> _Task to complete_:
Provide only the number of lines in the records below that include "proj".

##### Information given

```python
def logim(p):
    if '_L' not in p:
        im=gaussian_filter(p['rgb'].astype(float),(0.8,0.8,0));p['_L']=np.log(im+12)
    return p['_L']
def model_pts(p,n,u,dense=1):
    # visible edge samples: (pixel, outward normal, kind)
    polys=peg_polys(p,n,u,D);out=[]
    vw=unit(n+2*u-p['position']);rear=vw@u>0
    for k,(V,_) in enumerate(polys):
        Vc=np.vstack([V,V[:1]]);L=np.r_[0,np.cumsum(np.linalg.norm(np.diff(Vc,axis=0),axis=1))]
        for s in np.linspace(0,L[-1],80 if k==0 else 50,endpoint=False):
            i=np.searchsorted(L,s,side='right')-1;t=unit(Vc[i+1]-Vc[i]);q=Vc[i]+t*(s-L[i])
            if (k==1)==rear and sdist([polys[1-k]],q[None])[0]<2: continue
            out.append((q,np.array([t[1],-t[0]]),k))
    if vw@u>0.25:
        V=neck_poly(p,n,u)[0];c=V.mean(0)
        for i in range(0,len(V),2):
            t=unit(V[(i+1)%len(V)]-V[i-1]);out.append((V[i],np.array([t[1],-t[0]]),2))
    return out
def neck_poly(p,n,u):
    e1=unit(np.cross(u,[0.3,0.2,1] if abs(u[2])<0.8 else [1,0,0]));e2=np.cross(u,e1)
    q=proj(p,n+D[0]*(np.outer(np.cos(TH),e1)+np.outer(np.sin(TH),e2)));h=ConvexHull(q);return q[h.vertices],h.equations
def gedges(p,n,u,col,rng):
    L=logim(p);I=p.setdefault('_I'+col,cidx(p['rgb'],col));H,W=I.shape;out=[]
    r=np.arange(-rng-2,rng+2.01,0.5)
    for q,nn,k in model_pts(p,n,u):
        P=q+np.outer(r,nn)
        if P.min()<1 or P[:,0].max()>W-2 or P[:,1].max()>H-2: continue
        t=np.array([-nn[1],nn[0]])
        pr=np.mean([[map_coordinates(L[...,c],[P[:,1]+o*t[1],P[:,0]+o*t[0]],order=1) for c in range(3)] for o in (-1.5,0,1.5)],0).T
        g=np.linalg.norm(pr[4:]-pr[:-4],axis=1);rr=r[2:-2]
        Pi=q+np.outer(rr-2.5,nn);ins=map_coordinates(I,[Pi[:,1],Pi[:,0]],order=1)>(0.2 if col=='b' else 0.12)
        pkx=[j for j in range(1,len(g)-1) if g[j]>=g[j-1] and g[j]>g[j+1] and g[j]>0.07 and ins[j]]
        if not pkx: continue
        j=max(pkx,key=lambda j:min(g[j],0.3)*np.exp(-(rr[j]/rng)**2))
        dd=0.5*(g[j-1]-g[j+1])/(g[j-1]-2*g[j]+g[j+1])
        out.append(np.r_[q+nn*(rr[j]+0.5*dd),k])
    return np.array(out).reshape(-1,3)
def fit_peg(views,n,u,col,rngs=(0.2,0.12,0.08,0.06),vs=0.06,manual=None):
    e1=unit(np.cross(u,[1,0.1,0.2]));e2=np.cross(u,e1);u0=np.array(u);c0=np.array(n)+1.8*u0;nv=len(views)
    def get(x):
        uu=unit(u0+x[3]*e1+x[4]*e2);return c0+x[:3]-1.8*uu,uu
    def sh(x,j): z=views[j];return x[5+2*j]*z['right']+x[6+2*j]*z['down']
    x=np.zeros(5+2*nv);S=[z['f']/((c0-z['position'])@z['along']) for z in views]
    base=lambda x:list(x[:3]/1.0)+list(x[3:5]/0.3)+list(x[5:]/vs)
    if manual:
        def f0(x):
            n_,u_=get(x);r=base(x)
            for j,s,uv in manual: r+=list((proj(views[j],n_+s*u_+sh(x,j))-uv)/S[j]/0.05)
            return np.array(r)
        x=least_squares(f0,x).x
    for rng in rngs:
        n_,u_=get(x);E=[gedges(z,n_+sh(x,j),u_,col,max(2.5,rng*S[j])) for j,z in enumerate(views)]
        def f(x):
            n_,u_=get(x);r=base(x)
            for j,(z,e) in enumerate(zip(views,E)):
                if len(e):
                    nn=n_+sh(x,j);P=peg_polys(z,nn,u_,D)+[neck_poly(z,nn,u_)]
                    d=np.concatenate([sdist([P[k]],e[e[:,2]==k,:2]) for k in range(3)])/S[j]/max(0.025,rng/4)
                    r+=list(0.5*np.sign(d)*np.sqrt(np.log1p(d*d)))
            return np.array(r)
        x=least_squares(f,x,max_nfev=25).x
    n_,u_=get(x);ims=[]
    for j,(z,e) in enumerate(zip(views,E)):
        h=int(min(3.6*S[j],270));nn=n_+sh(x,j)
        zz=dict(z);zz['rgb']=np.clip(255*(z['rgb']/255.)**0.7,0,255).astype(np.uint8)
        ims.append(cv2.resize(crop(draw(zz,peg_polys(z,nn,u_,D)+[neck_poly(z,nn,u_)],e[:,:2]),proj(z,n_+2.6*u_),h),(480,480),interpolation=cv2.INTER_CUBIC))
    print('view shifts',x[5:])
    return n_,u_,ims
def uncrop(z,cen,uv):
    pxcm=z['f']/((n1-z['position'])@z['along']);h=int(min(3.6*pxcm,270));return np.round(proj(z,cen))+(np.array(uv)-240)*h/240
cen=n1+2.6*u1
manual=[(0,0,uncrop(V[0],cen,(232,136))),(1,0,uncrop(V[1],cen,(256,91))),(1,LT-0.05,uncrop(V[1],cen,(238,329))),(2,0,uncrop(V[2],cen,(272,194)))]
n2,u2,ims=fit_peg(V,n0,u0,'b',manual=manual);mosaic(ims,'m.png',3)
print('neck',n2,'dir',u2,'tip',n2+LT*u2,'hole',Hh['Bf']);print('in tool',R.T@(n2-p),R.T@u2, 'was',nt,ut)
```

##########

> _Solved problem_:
4